Local media committed journalistic malpractice this week by publishing a divisive story full of obvious errors.
It originated with a small, and shrinking, liberal newspaper, which published claims that girls with black skin are treated unfairly in the schools. Other outlets parroted the claims.
The data may or may not have been accurate but the methodology of the report was shockingly inept.
The Delores Barr Weaver Policy Center published the report claiming that black girls get more punishment than white girls.
The obvious explanation is that black girls deserve more punishment because they misbehave more often.
But this was swept away with the assertion by the group’s president that “Black girls do not misbehave more than their white peers….”
She presented no data to support that dubious assertion.
The shoddy report violates one of the central rules of research: association is not the same as causation.

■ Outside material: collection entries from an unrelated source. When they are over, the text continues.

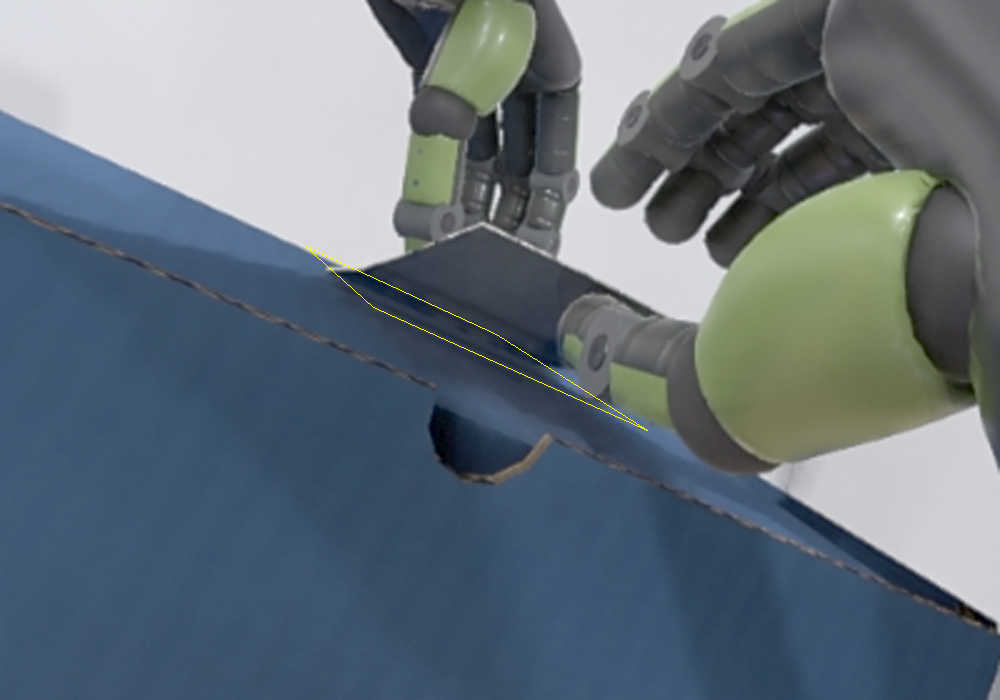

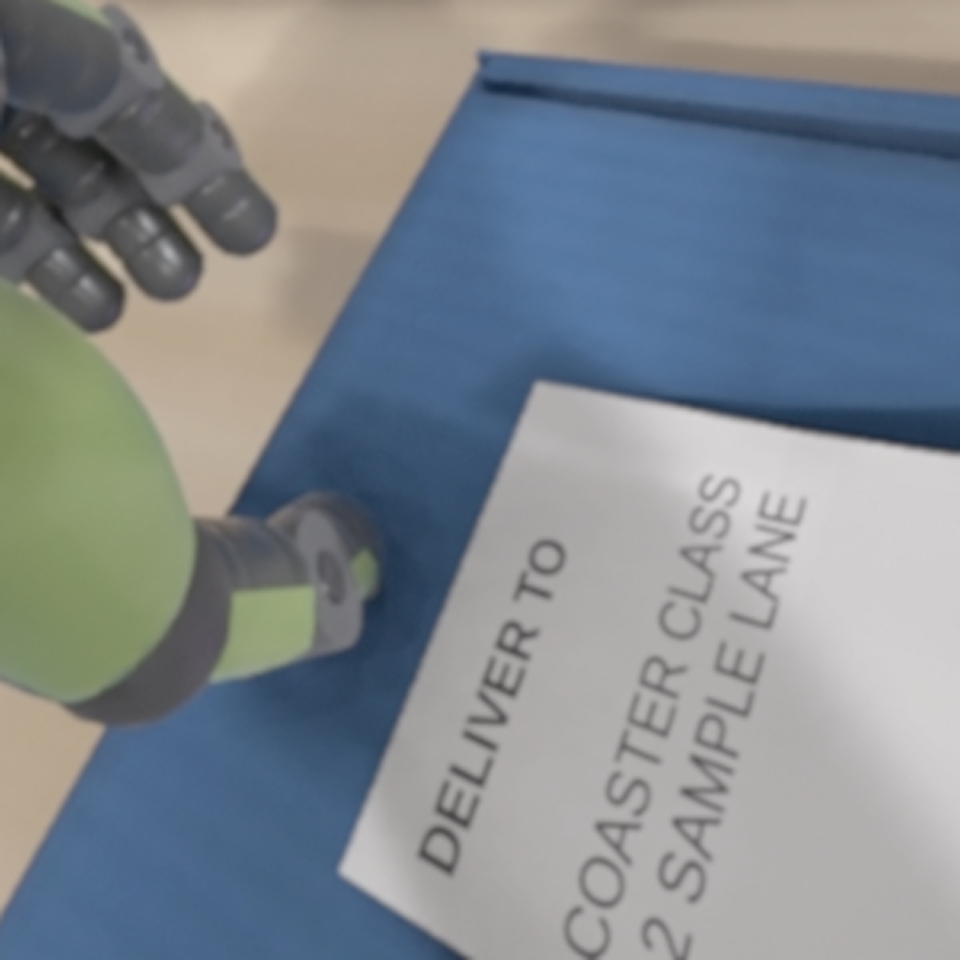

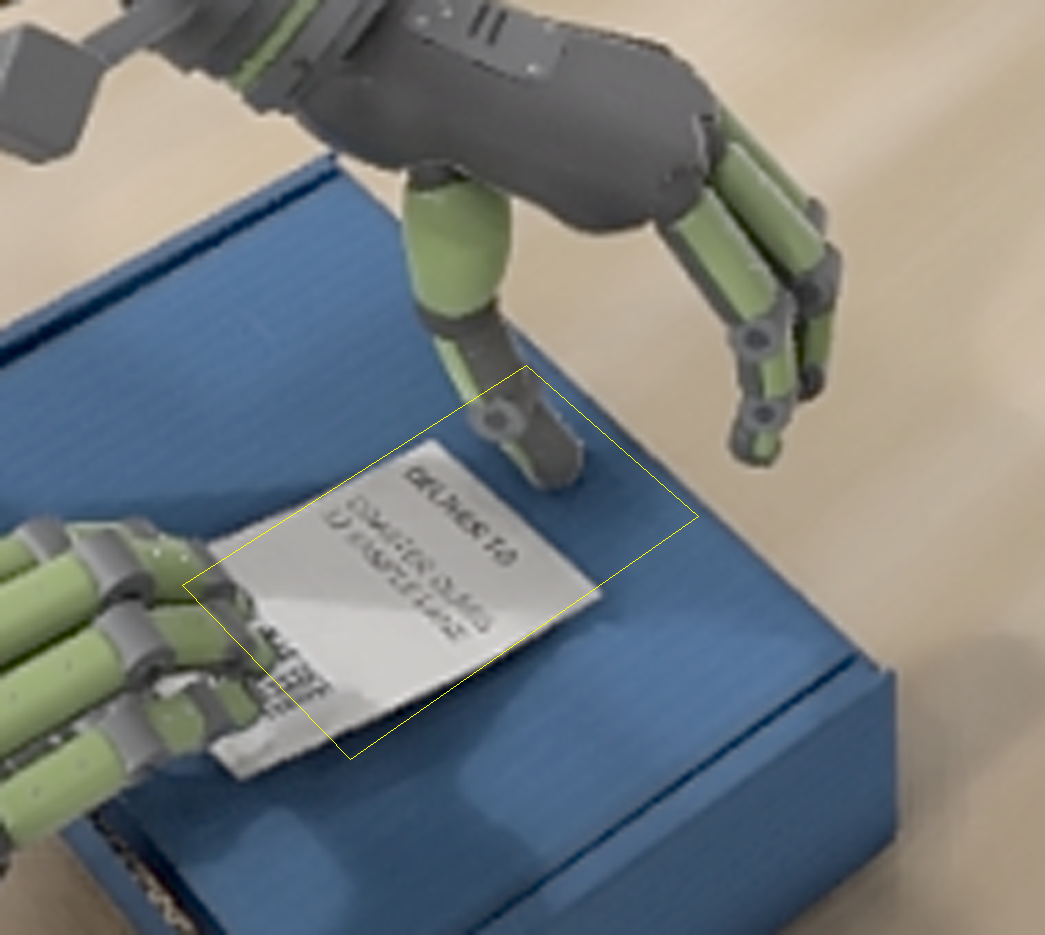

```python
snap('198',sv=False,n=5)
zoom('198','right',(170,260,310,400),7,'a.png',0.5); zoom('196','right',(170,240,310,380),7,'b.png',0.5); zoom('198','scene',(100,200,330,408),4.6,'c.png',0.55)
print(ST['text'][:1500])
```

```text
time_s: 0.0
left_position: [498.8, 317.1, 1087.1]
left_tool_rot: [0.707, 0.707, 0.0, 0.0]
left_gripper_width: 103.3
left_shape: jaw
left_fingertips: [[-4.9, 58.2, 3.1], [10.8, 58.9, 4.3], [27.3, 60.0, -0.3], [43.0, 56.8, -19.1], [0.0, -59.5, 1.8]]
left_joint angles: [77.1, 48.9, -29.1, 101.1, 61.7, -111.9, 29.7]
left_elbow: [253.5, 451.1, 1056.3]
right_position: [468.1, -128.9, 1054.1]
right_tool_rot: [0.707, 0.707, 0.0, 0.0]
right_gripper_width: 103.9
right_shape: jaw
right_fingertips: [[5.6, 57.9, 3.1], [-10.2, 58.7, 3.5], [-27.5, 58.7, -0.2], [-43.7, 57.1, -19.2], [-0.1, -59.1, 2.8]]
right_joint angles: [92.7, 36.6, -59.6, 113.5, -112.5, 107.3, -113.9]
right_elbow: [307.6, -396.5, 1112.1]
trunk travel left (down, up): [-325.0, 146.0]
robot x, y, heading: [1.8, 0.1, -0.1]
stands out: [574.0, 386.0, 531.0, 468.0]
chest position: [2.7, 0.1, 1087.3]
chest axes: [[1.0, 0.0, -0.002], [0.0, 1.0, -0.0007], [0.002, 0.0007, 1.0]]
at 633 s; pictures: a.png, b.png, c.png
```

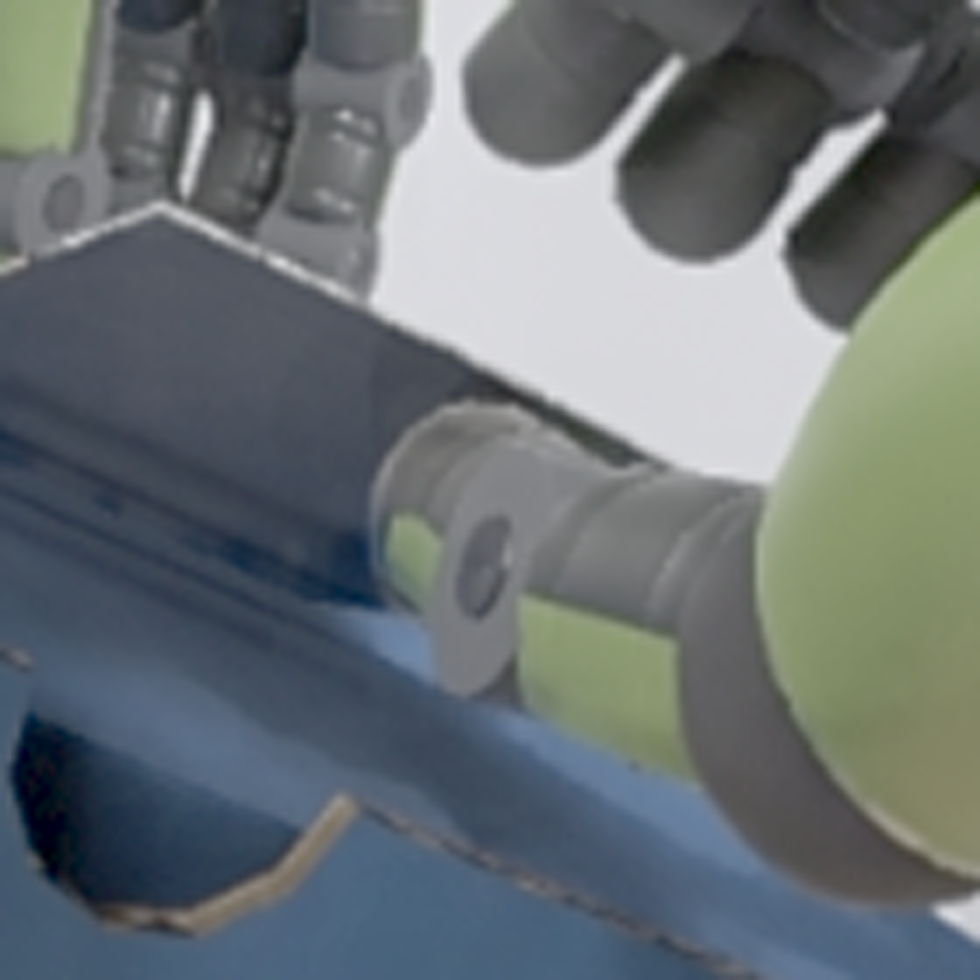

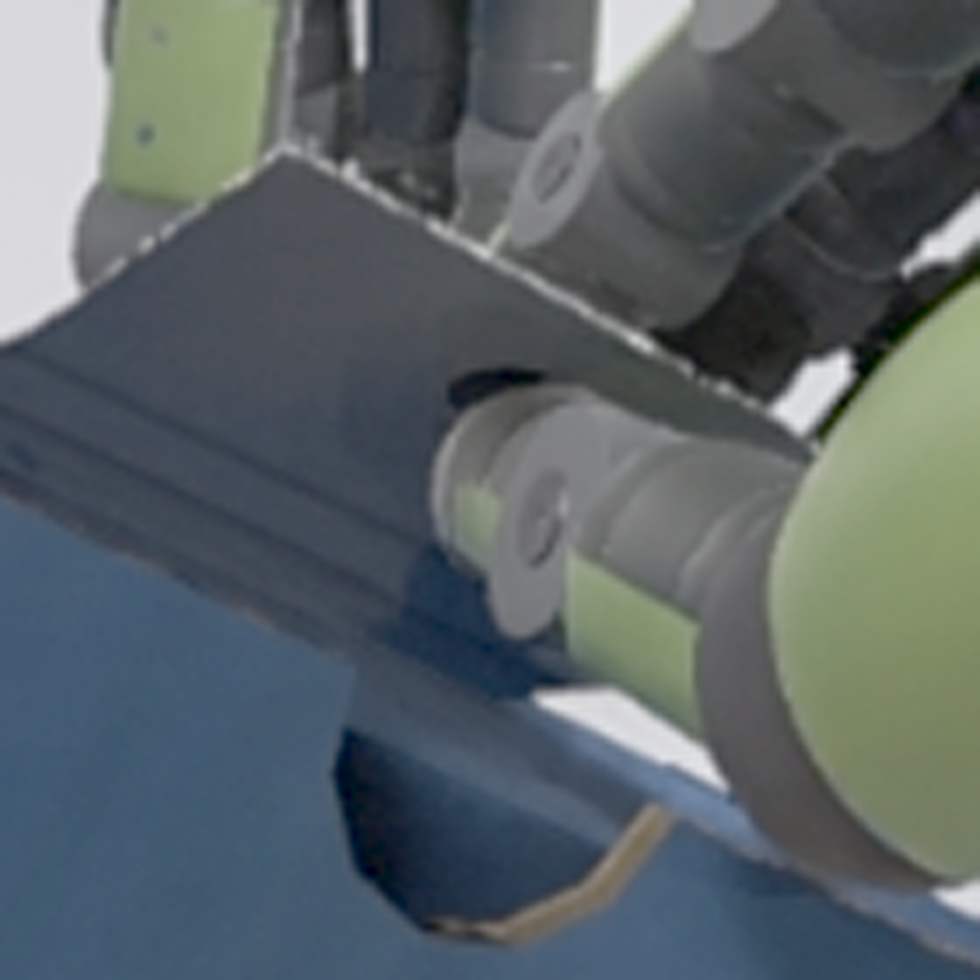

As James Agresti wrote in Just Facts, “.. it is vital to emphasize one of the most important and neglected facts of public policy: association does not prove causation. This is commonly taught in high school math, but it is routinely ignored by Ph.D. scholars, journalists, and commentators. In the words of an academic textbook about analyzing data:
“Association is not the same as causation. This issue is a persistent problem in empirical analysis in the social sciences. Often the investigator will plot two variables and use the tight relationship obtained to draw absolutely ridiculous or completely erroneous conclusions. Because we so often confuse association and causation, it is extremely easy to be convinced that a tight relationship between two variables means that one is causing the other. This is simply not true.”
This same error, while making similar claims, has been exposed before.
The local media eagerly wrote stories accusing Florida schools and the justice system of racism, and didn’t even question the methodology of this faulty report.
It is another example of how “critical race theory” is being inculcated by liberals and the media. National Review this week called this what it is, “divisive and dangerous.”